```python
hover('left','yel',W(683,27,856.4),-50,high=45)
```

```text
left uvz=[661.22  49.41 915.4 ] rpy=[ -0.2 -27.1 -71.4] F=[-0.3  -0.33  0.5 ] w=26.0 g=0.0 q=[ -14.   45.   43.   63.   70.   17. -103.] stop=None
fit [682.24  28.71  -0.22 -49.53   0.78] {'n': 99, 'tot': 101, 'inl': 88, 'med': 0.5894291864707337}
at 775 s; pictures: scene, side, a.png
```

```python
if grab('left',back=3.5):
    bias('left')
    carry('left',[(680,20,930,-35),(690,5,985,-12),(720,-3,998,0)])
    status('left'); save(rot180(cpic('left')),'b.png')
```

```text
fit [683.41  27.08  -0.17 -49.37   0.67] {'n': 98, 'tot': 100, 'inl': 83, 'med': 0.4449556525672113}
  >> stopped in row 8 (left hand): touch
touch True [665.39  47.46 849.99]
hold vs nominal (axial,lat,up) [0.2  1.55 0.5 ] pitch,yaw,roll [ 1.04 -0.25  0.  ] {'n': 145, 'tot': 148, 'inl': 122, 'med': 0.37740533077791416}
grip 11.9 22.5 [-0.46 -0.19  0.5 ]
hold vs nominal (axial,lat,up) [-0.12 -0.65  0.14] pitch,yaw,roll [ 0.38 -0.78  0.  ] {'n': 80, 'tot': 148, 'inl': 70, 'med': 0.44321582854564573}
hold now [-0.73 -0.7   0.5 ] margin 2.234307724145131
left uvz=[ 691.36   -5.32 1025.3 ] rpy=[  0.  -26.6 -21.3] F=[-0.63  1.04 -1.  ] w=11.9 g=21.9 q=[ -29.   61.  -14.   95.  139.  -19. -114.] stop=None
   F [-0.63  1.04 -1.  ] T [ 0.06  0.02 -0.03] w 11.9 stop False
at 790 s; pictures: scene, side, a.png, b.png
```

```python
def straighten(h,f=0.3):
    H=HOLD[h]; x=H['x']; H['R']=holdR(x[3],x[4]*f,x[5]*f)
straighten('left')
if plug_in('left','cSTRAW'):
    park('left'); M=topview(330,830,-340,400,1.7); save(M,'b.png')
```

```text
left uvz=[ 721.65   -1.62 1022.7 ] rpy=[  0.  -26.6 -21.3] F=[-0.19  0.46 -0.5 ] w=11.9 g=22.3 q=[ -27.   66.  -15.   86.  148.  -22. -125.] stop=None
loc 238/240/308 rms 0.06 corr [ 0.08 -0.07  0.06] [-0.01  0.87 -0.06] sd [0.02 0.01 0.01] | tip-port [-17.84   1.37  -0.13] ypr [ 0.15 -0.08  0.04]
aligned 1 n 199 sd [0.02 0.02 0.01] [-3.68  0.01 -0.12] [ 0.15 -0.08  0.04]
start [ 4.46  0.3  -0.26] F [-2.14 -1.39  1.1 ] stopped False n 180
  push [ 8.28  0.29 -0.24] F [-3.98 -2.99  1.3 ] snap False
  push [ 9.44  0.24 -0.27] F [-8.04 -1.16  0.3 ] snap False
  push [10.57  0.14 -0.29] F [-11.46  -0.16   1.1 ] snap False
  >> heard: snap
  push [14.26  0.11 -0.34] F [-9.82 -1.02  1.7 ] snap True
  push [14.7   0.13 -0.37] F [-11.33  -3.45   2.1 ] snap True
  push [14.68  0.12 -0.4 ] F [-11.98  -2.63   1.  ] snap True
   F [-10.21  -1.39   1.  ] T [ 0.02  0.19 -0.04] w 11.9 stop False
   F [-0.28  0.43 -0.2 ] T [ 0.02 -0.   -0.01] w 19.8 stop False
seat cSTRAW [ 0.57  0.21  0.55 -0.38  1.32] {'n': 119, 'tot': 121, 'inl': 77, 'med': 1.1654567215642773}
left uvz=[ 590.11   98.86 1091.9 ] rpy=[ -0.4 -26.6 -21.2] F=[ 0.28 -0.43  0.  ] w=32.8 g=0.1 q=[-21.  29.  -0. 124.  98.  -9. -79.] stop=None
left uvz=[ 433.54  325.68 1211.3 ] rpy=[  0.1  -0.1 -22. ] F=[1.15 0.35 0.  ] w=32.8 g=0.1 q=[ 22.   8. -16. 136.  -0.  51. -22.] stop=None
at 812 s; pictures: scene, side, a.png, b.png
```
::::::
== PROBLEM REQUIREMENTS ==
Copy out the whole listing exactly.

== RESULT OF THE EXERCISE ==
```python
hover('left','yel',W(683,27,856.4),-50,high=45)
```

```text
left uvz=[661.22  49.41 915.4 ] rpy=[ -0.2 -27.1 -71.4] F=[-0.3  -0.33  0.5 ] w=26.0 g=0.0 q=[ -14.   45.   43.   63.   70.   17. -103.] stop=None
fit [682.24  28.71  -0.22 -49.53   0.78] {'n': 99, 'tot': 101, 'inl': 88, 'med': 0.5894291864707337}
at 775 s; pictures: scene, side, a.png
```

```python
if grab('left',back=3.5):
    bias('left')
    carry('left',[(680,20,930,-35),(690,5,985,-12),(720,-3,998,0)])
    status('left'); save(rot180(cpic('left')),'b.png')
```

```text
fit [683.41  27.08  -0.17 -49.37   0.67] {'n': 98, 'tot': 100, 'inl': 83, 'med': 0.4449556525672113}
  >> stopped in row 8 (left hand): touch
touch True [665.39  47.46 849.99]
hold vs nominal (axial,lat,up) [0.2  1.55 0.5 ] pitch,yaw,roll [ 1.04 -0.25  0.  ] {'n': 145, 'tot': 148, 'inl': 122, 'med': 0.37740533077791416}
grip 11.9 22.5 [-0.46 -0.19  0.5 ]
hold vs nominal (axial,lat,up) [-0.12 -0.65  0.14] pitch,yaw,roll [ 0.38 -0.78  0.  ] {'n': 80, 'tot': 148, 'inl': 70, 'med': 0.44321582854564573}
hold now [-0.73 -0.7   0.5 ] margin 2.234307724145131
left uvz=[ 691.36   -5.32 1025.3 ] rpy=[  0.  -26.6 -21.3] F=[-0.63  1.04 -1.  ] w=11.9 g=21.9 q=[ -29.   61.  -14.   95.  139.  -19. -114.] stop=None
   F [-0.63  1.04 -1.  ] T [ 0.06  0.02 -0.03] w 11.9 stop False
at 790 s; pictures: scene, side, a.png, b.png
```

```python
def straighten(h,f=0.3):
    H=HOLD[h]; x=H['x']; H['R']=holdR(x[3],x[4]*f,x[5]*f)
straighten('left')
if plug_in('left','cSTRAW'):
    park('left'); M=topview(330,830,-340,400,1.7); save(M,'b.png')
```

```text
left uvz=[ 721.65   -1.62 1022.7 ] rpy=[  0.  -26.6 -21.3] F=[-0.19  0.46 -0.5 ] w=11.9 g=22.3 q=[ -27.   66.  -15.   86.  148.  -22. -125.] stop=None
loc 238/240/308 rms 0.06 corr [ 0.08 -0.07  0.06] [-0.01  0.87 -0.06] sd [0.02 0.01 0.01] | tip-port [-17.84   1.37  -0.13] ypr [ 0.15 -0.08  0.04]
aligned 1 n 199 sd [0.02 0.02 0.01] [-3.68  0.01 -0.12] [ 0.15 -0.08  0.04]
start [ 4.46  0.3  -0.26] F [-2.14 -1.39  1.1 ] stopped False n 180
  push [ 8.28  0.29 -0.24] F [-3.98 -2.99  1.3 ] snap False
  push [ 9.44  0.24 -0.27] F [-8.04 -1.16  0.3 ] snap False
  push [10.57  0.14 -0.29] F [-11.46  -0.16   1.1 ] snap False
  >> heard: snap
  push [14.26  0.11 -0.34] F [-9.82 -1.02  1.7 ] snap True
  push [14.7   0.13 -0.37] F [-11.33  -3.45   2.1 ] snap True
  push [14.68  0.12 -0.4 ] F [-11.98  -2.63   1.  ] snap True
   F [-10.21  -1.39   1.  ] T [ 0.02  0.19 -0.04] w 11.9 stop False
   F [-0.28  0.43 -0.2 ] T [ 0.02 -0.   -0.01] w 19.8 stop False
seat cSTRAW [ 0.57  0.21  0.55 -0.38  1.32] {'n': 119, 'tot': 121, 'inl': 77, 'med': 1.1654567215642773}
left uvz=[ 590.11   98.86 1091.9 ] rpy=[ -0.4 -26.6 -21.2] F=[ 0.28 -0.43  0.  ] w=32.8 g=0.1 q=[-21.  29.  -0. 124.  98.  -9. -79.] stop=None
left uvz=[ 433.54  325.68 1211.3 ] rpy=[  0.1  -0.1 -22. ] F=[1.15 0.35 0.  ] w=32.8 g=0.1 q=[ 22.   8. -16. 136.  -0.  51. -22.] stop=None
at 812 s; pictures: scene, side, a.png, b.png
```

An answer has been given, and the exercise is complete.